It’s good businesses practices, focusing more about what you’re doing with your organization, how you can be smart and disciplined, and have good policies around what you’re doing, that can translate from the E both into the S and into the G. And even like cybersecurity is becoming an increasing importance to governance, as it should be. Right as data, as we’ve leaned more and more on electronic forms of data retention. It’s and that’s become in the last 10 years where, you know, we’re a paperless office, right, so as you move more in that direction, the policy is now just catching up. And it’s being incorporated into that element as it should. And so I think it’s smart approach and even as a business perspective, if we didn’t call it ESG there are certainly many elements of it that we should all be doing as firms anyway.
Patrick: Yeah, well as as some problems are taken care of, then these new ones new challenges are and you’re just trying to stretch more. I’m curious, you know, with private equity, are you seeing more active participation with private equity in real estate? Because I always looked at it as businesses and companies and so forth. But you know, talk about that development.
Deborah: Yeah, that is absolutely the case. And we may have been a little late to the game here. But I feel particularly where compared to a year even versus two, many, many firms are focused on this many, many firms. And, you know, we’re part of various organizations, that where this has also become a committee topic, and you’re seeing public boards or forming committees or allocating these responsibilities to committees, at a board level. And on many things that the public markets lead the private markets.
And I feel like, you know, with the SEC, we’re also seeing it with our regulators that are starting to entrench and make policies around what they want to see from players that are that are fiduciaries and managing other people’s money. And whether it be a read or an investment manager, there is some responsibility there. I think, we’re a lot clearer, even in real estate that we need to have this. And we need some directive, we need policies and procedures, there’s so much information out there, around all the different elements that it’s always hard to synthesize without having an advisor on board. And it’s daunting, the task is daunting as to how you take your business and fit it within this framework. And I think where we’re our expertise is, it’s something we mirror on capital raising, corporate M&A and everything else. It’s finding what you’re good at, and finding what works for your company.

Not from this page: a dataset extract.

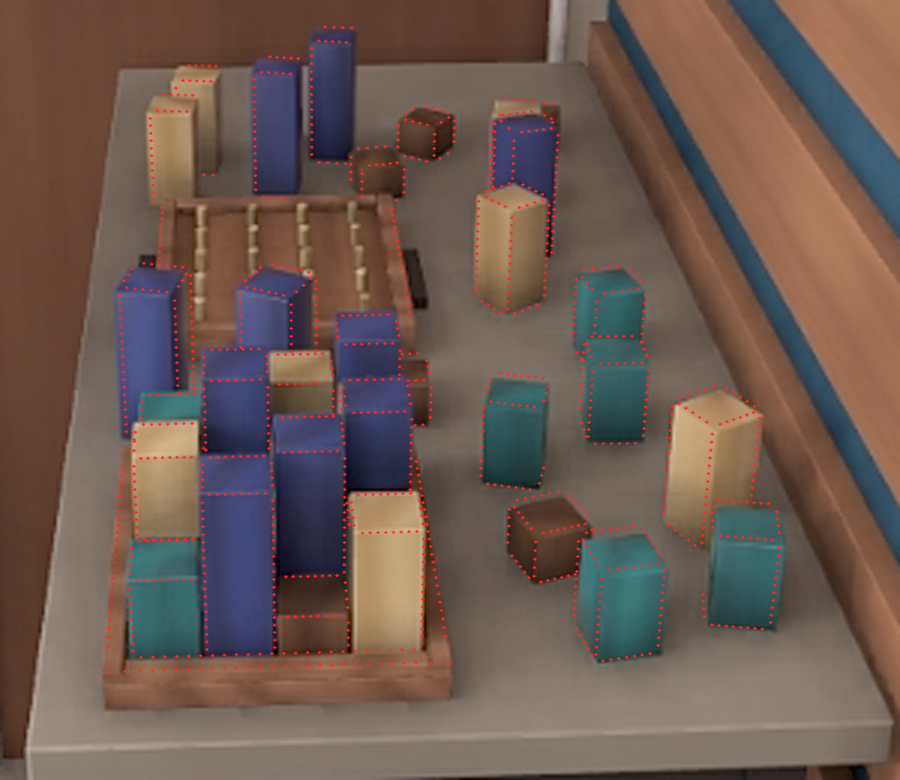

Because there’s no one size fits all. And in a world that is struggling for metrics and struggling to figure out KPIs and what’s good and what’s not. It’s to me, it’s always about taking a sensible approach for what fits for your business, and does justice to the policies and procedures and the spirit and the philosophy of what we’re trying to do. And, and it because if you set unrealistic targets or unrealistic goals, you’ll never get there, right? You have to set expectations that you can reach and feel good that you’re still contributing and delivering to what the what the philosophy is behind it.

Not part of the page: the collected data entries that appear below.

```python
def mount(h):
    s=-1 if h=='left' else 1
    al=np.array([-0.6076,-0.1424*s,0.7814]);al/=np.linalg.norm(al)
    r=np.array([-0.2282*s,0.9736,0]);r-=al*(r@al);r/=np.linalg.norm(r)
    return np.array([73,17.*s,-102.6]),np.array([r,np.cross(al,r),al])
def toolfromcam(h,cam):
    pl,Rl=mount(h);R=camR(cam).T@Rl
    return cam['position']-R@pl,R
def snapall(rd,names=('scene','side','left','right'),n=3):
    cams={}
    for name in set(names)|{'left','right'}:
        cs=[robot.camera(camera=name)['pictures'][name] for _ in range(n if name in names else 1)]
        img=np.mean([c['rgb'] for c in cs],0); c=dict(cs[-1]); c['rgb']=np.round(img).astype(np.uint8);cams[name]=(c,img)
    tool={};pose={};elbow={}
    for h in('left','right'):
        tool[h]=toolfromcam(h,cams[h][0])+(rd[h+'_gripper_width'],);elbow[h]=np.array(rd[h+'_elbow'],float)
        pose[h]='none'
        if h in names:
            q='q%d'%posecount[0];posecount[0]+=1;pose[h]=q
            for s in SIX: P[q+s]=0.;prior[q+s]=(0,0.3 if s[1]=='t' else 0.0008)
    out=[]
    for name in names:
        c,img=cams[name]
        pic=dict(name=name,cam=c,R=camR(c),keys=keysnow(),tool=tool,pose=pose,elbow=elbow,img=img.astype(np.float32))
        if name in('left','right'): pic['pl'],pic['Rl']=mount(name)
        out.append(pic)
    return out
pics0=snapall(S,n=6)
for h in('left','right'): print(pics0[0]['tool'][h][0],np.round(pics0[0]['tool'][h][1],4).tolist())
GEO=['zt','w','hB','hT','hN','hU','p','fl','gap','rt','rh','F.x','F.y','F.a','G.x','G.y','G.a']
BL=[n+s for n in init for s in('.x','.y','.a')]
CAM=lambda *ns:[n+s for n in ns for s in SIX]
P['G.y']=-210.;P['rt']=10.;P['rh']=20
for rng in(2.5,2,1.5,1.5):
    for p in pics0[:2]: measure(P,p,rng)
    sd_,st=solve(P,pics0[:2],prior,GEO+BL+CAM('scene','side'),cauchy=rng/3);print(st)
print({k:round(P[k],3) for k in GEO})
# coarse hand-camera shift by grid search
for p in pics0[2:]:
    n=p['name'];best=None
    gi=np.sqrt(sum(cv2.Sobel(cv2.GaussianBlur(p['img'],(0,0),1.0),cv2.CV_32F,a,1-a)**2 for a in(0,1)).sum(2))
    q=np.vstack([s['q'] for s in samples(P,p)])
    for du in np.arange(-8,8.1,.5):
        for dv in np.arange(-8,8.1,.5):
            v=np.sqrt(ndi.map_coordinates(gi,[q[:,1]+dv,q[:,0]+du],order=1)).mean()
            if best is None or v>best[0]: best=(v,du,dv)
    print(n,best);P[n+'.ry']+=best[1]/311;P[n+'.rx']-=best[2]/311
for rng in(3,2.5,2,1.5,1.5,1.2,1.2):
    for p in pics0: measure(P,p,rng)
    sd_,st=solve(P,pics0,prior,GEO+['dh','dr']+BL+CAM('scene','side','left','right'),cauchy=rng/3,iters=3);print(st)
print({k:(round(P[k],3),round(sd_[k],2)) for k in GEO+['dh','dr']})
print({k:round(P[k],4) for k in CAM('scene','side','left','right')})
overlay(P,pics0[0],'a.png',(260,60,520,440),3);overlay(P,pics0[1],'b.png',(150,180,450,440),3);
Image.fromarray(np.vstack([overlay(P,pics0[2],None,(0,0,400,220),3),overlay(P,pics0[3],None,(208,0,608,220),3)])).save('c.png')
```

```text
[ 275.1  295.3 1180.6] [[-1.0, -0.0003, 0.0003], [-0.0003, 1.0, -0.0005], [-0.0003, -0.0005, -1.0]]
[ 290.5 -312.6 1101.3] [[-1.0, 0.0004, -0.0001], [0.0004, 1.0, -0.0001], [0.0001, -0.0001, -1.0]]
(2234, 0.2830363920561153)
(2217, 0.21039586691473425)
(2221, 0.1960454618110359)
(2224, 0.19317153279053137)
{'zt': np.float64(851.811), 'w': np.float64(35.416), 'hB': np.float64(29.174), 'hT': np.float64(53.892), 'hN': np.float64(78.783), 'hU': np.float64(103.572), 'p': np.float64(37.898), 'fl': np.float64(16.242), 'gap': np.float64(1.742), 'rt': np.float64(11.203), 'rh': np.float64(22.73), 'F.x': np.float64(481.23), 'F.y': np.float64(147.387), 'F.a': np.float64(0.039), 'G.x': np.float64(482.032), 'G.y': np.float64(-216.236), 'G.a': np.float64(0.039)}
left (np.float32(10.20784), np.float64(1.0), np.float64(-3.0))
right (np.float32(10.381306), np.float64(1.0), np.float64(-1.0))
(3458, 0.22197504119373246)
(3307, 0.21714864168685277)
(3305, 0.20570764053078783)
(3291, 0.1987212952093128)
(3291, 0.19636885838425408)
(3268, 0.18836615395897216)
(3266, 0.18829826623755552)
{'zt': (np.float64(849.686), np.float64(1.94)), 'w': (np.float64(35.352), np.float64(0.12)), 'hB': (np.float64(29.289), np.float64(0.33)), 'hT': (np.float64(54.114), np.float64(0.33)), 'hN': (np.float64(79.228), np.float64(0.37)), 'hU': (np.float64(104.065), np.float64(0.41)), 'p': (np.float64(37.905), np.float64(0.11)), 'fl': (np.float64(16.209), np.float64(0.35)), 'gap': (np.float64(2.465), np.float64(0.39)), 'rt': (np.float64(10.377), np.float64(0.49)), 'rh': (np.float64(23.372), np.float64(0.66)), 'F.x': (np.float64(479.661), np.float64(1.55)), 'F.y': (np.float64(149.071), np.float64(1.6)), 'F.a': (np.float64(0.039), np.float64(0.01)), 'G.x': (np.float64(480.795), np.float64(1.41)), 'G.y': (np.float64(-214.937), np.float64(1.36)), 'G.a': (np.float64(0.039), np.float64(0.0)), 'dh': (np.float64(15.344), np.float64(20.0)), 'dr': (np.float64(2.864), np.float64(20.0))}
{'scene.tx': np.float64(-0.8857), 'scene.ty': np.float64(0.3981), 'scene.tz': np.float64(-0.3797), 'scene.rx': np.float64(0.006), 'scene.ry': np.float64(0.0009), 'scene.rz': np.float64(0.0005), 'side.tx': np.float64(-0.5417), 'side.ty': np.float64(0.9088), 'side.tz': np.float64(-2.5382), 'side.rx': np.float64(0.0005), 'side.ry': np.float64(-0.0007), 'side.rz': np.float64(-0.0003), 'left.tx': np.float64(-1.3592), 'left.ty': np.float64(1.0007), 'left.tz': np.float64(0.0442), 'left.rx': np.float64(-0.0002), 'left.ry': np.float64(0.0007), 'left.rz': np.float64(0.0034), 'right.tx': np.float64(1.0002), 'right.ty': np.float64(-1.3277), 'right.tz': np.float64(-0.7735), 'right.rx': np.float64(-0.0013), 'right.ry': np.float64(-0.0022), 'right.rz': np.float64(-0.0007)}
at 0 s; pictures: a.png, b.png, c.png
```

Patrick: I can imagine, just I mean, these are very big investments, and so if you’re not real comfortable with it and have somebody who can give you a real clear picture, not only of just what you’re getting but options. You know, I can just see a lot of the private equity clients out there that we work with where they aren’t involved with real estate regularly. And they don’t know where to turn. So I think this is why it’s valuable for organizations like yours. You know, you’re committed to this sector, and you’re not dabbling in this plus other other areas.
Deborah: Yeah, good question, I think for us where we tend to get selected as a firm, and where we tend to be very helpful, is we’re not just a specific ESG consultant. And we don’t just look at it in a vacuum. All of our work, whether it’s capital, raising corporate M&A, or consulting work, is in the spirit of long term growth, and as long term value creation. And so we look at everything through that light. And for our clients tends to be really helpful, because if they’re going out on the capital raising trail, they want to make sure that they can present their ESG strategy or their policy in within that framework, and to make sure that it positions along with their other marketing collateral very positively. And so that’s where we come. So we tend to layer it into the broader framework of the firm and their broader strategic objectives and where they’re trying to go.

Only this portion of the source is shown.